The Silent Solidarity event raises money for the group to attend right-to-life events and also for the group’s Project Mommy, which collects supplies to make care packages for the school’s young mothers.

Calnan said she heard from several students that some of the pro-choice students weren’t respectfully debating the issue, but using profanity against pro-life students. She also learned that the school chaplain was allegedly mocked by a couple of students participating in the pro-choice demonstration.
 
Calnan said opposition doesn’t faze her because as a pro-life supporter she said she faces it on a regular basis. But she added that she wants the current St. Pat’s pro-life group to stay strong despite the recent controversy.

“They were totally within their right to be expressing their opinion and raising funds for their projects,” she said of the pro-life student group. “They had the administration’s approval months in advance…they went through all of the right procedures.”

De Faveri said the students who expressed opposing views to the event are allowed to do so, but hadn’t gone through the proper channels to have the alteration to their uniforms approved.
 
“They had the opportunity to state their message, which they did,” he said Friday. “After they had a chance to do that, it was time for them to take off their statement.
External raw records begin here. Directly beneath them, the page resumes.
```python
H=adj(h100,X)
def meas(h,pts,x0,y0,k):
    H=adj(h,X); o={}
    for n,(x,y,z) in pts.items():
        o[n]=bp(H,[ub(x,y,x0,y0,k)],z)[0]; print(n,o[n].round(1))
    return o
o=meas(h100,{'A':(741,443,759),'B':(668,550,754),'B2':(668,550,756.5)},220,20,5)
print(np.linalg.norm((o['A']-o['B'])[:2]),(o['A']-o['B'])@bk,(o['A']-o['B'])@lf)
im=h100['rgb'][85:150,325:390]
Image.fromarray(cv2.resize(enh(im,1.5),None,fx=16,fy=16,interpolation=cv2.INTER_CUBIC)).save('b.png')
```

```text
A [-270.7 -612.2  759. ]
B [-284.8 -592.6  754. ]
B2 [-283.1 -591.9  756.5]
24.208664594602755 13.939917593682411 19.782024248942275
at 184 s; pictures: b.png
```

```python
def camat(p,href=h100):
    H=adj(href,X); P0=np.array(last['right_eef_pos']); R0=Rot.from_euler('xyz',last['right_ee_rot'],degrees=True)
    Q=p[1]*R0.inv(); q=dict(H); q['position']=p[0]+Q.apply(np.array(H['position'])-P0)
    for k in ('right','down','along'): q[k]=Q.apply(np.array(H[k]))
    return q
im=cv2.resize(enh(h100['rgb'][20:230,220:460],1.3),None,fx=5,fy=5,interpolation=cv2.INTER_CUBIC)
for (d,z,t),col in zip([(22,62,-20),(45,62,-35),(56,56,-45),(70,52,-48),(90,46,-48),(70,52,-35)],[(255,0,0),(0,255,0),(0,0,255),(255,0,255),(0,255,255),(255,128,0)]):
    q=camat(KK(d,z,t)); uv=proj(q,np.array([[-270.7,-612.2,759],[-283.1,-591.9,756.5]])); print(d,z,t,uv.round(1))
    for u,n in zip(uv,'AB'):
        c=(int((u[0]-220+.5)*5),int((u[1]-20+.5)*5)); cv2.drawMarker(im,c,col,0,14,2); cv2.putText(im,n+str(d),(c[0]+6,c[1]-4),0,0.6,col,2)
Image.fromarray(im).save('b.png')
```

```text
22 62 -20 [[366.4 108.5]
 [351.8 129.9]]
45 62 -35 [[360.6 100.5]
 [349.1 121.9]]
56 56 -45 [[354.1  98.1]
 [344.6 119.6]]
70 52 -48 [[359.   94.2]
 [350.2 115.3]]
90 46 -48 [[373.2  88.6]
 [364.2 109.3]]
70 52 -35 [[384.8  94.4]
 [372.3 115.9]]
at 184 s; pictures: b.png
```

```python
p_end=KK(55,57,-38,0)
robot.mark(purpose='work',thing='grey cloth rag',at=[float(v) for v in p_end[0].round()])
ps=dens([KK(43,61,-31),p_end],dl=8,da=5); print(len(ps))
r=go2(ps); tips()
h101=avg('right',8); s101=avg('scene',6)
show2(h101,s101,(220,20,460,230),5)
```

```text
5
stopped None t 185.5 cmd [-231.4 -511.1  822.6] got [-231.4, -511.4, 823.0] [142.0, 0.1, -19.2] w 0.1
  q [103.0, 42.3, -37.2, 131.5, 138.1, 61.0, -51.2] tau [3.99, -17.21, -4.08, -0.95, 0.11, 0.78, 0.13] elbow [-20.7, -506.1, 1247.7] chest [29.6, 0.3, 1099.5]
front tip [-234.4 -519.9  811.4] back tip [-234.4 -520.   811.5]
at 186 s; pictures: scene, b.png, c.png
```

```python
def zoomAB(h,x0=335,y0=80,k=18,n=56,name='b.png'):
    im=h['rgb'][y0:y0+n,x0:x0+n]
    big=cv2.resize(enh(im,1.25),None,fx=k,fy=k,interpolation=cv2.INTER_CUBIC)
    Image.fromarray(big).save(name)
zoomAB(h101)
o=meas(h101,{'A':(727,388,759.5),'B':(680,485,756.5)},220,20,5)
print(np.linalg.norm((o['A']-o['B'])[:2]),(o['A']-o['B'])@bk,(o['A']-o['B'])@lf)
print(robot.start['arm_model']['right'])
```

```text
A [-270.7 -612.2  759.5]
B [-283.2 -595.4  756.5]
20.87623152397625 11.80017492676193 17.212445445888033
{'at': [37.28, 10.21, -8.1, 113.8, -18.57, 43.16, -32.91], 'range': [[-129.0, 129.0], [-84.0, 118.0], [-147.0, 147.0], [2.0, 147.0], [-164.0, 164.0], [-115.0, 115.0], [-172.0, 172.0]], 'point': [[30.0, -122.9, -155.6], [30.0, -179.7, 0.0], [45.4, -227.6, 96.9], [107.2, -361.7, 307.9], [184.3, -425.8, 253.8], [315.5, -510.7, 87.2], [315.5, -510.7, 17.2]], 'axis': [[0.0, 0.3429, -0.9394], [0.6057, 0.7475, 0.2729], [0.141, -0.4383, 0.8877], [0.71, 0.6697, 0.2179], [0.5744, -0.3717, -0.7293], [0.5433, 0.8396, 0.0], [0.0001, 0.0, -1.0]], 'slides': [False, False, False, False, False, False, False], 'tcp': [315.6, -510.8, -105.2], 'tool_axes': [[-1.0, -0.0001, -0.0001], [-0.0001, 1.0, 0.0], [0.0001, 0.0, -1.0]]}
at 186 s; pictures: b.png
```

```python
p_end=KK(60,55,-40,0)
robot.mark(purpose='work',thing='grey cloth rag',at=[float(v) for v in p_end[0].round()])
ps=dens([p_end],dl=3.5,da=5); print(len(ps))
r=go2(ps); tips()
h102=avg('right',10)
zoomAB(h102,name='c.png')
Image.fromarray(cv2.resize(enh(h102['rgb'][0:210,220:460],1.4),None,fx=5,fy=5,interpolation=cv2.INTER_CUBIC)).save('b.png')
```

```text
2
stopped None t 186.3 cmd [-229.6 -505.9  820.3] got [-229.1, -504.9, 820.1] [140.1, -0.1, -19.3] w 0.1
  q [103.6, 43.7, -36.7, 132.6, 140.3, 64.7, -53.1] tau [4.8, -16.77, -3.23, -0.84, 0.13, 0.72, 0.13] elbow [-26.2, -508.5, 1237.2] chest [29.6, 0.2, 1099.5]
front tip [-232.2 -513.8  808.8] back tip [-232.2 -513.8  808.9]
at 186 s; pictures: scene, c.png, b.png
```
The vast majority, all but five or seven, chose to do that after they had a chance to talk to administration of the school. That was by about 9:30 in the morning.”

The students who chose not to comply were in violation of the school’s code of conduct.
In this case, a couple of the students openly swore at a teacher and the others’ behaviour is defined as opposition to authority, De Faveri said.

“It was whatever would have happened under any other circumstance where a student’s swearing at one of our teachers or not comply with the requests with someone who is in a position of authority at the school,” he said.

Fifteen-year-old Brittney Cloutier was issued a two-day suspension for not removing the green tape and said she did it because she wanted to prove her point.
 
“I saw Alex giving out tape in the hall. I thought it was a good idea because something bad could happen so I do believe a woman does have a choice to get an abortion or not,” she said, adding she felt it was unfair for the pro-life students to have a voice while pro-choice students were expected to remain absent from the issue.

“They say they’re a Catholic school and they won’t judge you and they won’t shove religion down your throat, but really they’re doing the exact opposite,” she said.

De Faveri couldn’t say whether or not the green-tape initiative would have been approved had it gone through the same process as the Day for Silent Solidarity. He said he does want students to know that the process is there for any events they want to organize.